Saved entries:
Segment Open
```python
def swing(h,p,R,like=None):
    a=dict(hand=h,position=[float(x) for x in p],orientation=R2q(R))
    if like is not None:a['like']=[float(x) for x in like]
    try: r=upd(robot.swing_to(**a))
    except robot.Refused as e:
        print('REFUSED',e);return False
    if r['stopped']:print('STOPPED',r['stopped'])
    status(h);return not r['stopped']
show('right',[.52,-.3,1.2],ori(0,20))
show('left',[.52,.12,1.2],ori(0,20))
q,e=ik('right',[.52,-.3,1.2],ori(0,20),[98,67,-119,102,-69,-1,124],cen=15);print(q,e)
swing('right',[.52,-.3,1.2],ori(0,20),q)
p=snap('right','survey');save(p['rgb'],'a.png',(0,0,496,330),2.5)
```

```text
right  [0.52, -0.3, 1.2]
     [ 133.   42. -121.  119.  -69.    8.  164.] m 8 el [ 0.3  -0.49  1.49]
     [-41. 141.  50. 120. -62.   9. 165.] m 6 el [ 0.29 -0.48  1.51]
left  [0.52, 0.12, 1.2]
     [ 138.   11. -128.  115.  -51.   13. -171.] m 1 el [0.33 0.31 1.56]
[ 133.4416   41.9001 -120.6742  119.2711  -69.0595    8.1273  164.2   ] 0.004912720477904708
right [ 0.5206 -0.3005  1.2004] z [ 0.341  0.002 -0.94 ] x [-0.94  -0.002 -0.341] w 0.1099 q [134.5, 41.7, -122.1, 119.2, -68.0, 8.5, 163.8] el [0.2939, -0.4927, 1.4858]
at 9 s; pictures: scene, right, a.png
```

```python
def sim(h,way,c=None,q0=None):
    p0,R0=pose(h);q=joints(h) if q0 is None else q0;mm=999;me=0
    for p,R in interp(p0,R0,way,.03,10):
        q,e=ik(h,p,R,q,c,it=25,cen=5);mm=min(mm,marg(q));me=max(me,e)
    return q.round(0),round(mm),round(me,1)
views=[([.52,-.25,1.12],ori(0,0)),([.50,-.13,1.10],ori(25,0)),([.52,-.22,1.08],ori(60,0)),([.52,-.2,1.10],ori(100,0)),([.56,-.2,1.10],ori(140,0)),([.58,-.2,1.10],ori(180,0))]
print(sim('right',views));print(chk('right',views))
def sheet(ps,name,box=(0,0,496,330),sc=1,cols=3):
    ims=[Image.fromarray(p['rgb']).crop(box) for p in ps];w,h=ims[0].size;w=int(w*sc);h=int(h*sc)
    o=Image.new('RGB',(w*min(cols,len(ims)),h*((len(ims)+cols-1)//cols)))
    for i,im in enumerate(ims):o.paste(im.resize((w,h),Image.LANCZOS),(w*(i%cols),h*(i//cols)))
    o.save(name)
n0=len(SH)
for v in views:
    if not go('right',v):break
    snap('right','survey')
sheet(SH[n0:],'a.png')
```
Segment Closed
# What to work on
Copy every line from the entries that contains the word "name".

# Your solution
def sheet(ps,name,box=(0,0,496,330),sc=1,cols=3):
    o.save(name)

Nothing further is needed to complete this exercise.